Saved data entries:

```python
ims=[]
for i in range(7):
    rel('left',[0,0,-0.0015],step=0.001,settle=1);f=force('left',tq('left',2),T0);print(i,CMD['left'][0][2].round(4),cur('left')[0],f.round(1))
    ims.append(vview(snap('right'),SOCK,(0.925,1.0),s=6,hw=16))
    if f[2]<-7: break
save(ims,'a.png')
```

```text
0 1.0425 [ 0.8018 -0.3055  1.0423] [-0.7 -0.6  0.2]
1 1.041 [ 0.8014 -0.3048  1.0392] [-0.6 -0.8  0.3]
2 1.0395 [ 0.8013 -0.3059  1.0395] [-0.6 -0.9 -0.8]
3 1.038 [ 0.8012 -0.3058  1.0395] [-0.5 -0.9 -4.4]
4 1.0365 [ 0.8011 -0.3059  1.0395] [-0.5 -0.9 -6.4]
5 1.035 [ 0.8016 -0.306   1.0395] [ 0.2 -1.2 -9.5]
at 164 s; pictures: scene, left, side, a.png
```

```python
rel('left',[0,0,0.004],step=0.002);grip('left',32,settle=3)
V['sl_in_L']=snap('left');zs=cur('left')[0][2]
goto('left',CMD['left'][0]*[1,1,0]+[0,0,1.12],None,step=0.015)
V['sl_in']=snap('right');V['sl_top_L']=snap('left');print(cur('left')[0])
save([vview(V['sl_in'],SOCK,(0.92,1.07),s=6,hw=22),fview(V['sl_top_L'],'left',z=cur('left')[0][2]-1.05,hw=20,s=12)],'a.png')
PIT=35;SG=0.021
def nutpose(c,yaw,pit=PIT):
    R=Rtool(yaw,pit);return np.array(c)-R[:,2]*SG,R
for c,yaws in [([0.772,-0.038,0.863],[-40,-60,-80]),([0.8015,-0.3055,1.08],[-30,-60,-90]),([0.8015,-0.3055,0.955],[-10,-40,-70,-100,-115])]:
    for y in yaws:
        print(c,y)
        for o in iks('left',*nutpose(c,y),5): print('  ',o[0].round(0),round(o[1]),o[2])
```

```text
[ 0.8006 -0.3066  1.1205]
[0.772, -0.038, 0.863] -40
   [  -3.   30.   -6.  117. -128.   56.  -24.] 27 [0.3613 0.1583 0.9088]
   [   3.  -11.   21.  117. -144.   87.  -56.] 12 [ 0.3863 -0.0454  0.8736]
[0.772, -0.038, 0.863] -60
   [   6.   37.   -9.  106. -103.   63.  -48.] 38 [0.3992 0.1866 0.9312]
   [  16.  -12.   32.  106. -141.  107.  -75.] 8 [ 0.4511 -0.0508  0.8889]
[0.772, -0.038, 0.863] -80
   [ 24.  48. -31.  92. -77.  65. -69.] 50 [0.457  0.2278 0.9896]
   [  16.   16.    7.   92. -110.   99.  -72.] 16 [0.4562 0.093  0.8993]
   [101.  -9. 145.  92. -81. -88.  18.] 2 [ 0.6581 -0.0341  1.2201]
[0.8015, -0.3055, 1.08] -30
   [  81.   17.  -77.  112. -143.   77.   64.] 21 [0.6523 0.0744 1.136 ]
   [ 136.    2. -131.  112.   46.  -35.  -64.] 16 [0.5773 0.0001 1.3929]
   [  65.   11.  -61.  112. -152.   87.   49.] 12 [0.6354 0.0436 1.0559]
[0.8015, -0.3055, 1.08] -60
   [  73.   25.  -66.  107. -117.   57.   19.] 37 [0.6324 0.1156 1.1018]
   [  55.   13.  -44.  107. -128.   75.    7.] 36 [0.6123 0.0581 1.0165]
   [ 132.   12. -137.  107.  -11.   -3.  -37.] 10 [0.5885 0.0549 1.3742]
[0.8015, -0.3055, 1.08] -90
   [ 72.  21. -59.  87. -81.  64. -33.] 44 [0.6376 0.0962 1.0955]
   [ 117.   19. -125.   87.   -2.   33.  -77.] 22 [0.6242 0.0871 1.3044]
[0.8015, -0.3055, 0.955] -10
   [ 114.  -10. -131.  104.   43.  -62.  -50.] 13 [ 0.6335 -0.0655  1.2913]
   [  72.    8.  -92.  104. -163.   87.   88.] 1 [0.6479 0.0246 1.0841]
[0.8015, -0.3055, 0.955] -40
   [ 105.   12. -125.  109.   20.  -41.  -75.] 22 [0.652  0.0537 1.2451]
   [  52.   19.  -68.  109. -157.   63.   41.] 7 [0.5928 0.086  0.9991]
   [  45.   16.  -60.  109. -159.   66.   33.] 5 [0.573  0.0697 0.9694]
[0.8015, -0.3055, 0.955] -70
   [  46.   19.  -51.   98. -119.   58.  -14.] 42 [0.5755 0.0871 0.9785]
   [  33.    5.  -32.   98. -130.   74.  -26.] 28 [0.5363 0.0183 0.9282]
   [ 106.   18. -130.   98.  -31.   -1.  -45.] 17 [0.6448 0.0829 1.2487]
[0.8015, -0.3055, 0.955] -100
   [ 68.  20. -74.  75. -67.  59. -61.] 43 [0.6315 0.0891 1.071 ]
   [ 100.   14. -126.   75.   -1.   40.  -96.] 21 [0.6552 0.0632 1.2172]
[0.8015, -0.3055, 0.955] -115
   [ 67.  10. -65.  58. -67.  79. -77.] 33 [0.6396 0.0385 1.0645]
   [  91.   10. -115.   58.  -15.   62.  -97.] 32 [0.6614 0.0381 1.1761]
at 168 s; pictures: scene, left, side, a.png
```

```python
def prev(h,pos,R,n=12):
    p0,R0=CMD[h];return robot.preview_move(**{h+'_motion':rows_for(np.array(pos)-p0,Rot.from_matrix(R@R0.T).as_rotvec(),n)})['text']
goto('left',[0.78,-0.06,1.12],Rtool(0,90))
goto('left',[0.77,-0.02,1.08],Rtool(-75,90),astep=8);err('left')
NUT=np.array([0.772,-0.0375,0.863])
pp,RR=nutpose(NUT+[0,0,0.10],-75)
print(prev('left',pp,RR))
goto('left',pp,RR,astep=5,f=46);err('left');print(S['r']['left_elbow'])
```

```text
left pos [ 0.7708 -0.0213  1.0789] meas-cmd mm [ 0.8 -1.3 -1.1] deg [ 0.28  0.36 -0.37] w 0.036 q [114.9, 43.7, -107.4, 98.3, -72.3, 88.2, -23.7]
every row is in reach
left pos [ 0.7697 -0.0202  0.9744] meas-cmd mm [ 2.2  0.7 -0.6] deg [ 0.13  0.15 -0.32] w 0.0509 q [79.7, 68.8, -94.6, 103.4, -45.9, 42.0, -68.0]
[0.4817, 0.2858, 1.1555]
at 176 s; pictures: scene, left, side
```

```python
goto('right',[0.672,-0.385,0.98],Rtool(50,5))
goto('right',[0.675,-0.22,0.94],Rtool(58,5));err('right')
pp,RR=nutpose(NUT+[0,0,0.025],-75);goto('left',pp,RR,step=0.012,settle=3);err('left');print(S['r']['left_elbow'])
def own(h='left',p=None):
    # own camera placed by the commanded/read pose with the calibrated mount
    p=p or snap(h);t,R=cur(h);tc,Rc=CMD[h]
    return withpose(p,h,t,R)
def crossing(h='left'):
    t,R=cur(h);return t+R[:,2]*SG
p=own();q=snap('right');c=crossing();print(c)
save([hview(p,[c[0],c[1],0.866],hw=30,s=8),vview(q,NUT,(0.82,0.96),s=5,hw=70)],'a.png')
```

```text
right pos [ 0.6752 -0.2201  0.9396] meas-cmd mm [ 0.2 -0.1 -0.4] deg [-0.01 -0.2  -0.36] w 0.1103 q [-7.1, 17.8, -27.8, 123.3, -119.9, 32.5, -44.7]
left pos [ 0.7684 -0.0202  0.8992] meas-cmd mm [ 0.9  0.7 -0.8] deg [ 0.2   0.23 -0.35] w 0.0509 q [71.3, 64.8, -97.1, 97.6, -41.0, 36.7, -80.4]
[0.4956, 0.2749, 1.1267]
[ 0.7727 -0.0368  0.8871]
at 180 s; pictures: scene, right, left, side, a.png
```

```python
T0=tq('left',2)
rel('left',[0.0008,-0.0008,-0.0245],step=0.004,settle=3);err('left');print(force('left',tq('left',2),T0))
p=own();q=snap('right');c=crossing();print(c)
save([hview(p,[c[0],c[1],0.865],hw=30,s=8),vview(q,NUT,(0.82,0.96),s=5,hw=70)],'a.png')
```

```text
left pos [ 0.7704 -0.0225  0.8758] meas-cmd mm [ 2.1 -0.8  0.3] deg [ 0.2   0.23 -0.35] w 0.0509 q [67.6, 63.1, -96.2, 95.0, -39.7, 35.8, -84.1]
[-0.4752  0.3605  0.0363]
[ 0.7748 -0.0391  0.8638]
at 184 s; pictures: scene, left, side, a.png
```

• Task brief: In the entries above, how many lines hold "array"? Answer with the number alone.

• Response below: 3